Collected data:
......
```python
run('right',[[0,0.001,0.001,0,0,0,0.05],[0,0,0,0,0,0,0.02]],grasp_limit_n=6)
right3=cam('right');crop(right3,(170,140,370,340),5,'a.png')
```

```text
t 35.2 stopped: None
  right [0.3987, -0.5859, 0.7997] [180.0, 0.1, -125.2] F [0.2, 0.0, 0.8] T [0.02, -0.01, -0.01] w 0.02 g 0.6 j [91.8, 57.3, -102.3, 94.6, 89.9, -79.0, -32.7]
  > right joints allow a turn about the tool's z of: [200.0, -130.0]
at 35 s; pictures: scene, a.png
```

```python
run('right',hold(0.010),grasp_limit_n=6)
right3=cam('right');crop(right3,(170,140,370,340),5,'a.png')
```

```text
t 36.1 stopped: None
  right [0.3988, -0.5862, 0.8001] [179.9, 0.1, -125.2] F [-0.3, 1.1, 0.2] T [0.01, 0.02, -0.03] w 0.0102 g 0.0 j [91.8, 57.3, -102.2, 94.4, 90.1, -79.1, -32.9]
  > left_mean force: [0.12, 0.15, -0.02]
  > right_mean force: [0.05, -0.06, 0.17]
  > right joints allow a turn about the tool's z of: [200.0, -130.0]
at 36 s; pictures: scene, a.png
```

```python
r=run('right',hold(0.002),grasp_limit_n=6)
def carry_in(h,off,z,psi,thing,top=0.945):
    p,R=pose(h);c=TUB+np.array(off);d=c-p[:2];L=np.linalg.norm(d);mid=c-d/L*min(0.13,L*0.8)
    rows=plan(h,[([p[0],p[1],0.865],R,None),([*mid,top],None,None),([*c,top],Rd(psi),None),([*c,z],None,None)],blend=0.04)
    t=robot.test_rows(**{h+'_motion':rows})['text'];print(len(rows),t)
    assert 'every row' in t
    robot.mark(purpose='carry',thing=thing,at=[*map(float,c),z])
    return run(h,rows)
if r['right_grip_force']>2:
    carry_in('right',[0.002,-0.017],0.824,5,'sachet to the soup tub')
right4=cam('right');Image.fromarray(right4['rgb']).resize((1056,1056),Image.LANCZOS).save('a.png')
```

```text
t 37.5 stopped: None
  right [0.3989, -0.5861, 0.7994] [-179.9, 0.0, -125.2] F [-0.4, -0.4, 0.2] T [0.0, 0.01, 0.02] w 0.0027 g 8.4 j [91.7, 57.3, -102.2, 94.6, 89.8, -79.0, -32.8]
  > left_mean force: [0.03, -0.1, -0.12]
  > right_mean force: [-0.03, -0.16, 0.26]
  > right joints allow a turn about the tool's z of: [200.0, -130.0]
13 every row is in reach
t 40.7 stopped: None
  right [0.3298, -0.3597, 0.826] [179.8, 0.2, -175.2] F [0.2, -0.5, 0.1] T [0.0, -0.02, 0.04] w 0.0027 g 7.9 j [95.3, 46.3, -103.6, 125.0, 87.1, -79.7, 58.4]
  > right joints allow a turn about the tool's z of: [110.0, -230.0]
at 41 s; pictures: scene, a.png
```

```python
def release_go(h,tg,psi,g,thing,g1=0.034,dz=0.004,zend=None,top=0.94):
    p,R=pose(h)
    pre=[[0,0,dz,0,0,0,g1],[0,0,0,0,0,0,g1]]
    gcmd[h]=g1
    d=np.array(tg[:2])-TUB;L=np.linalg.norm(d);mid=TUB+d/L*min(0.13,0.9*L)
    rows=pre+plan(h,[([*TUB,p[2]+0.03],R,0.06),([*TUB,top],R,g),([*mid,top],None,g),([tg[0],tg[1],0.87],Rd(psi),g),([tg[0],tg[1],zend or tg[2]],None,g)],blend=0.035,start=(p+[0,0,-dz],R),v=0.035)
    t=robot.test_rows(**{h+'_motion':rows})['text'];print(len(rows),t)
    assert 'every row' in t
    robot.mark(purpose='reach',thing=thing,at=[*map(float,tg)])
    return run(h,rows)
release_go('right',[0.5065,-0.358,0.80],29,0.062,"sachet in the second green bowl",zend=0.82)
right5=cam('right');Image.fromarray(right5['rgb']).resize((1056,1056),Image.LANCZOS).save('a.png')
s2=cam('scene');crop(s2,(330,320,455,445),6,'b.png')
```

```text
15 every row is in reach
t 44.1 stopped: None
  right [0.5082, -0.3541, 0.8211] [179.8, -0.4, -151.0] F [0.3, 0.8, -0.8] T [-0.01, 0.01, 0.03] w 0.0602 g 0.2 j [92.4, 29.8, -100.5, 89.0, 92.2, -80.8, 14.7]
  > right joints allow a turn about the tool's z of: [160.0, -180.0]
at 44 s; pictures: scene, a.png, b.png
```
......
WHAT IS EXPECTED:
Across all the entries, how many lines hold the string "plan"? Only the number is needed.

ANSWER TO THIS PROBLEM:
2